Using a one-drop-fill (ODF) process as illustrated in FIGS. 9A to 9C, for example, the element panel 10 and the sealing panel 20 formed as described above may be adhered to each other. Specifically, an upper plate 41A and a lower plate 41B in a pair are prepared in a vacuum chamber, and then the sealing panel 20 is fixed to a surface, which faces the lower plate 41B, of the upper plate 41A, and the element panel 10 is fixed to a surface, which faces the upper plate 41A, of the lower plate 41B. Next, a peripheral edge portion of the element panel 10 on the lower plate 41B is surrounded by the sealant 39, and resin used to form the filling resin layer 19 is dropped in a region surrounded by the sealant 39 (FIG. 9A). Subsequently, the sealing panel 20 and the element panel 10 are adhered to each other in the vacuum chamber (FIG. 9B), and then a nitrogen (N₂) atmosphere is formed in the chamber to press the element panel 10 and the sealing panel 20 against each other. The resin is cured in this state, so that the filling resin layer 19 is allowed to be provided between the element panel 10 and the sealing panel 20 without a gap (FIG. 9C). The display unit 1 illustrated in FIG. 1 is completed by the above-described processes.
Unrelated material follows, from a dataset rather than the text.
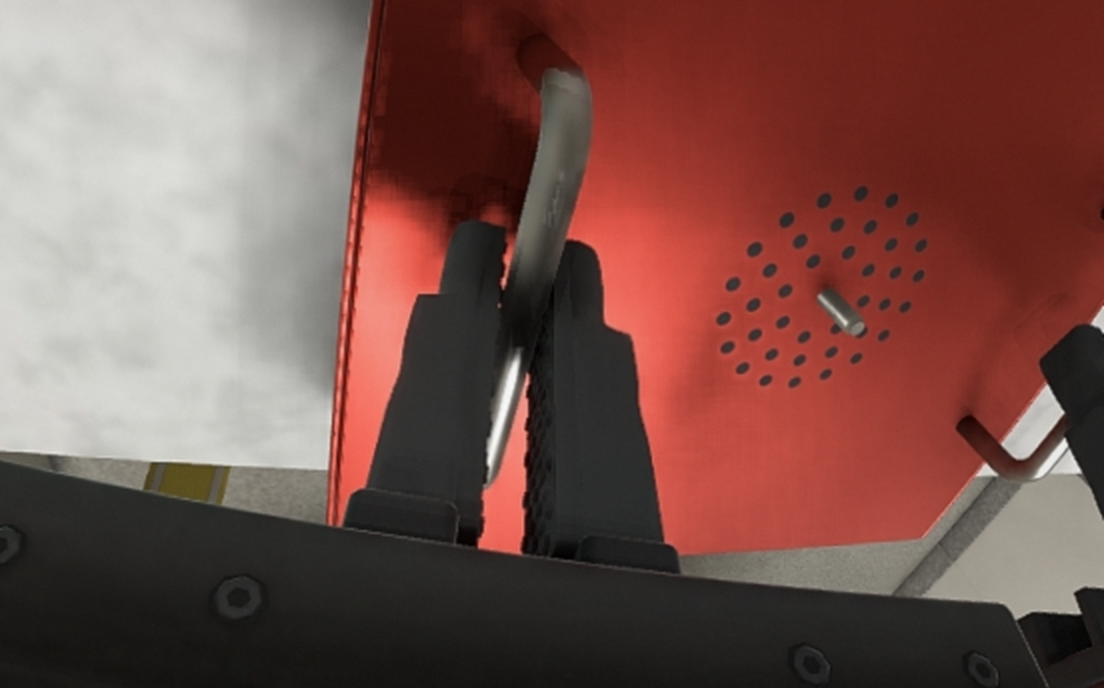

[Operation of Display Unit 1]

In the display unit 1, when a driving current corresponding to an image signal of each color is applied to each of the organic light emitting elements 10R, 10G, 10B, and 10W, an electron and a positive hole are injected into the organic layer 16 through the first electrode 14 and the second electrode 18. The electron and the positive hole are recombined in the light emitting layer included in the organic layer 16, to cause emission of light. This light is extracted after passing through the second electrode 18, the color filter 23, and the sealing substrate 21. In this way, for example, an image of full color of R, G, B, and W may be displayed on the display unit 1. In addition, by application of an electric potential corresponding to the image signal to one end of the capacitor Cs in this image display operation, an electric charge corresponding to the image signal is stored in the capacitor Cs.

[Functions and Effects of Display Unit 1]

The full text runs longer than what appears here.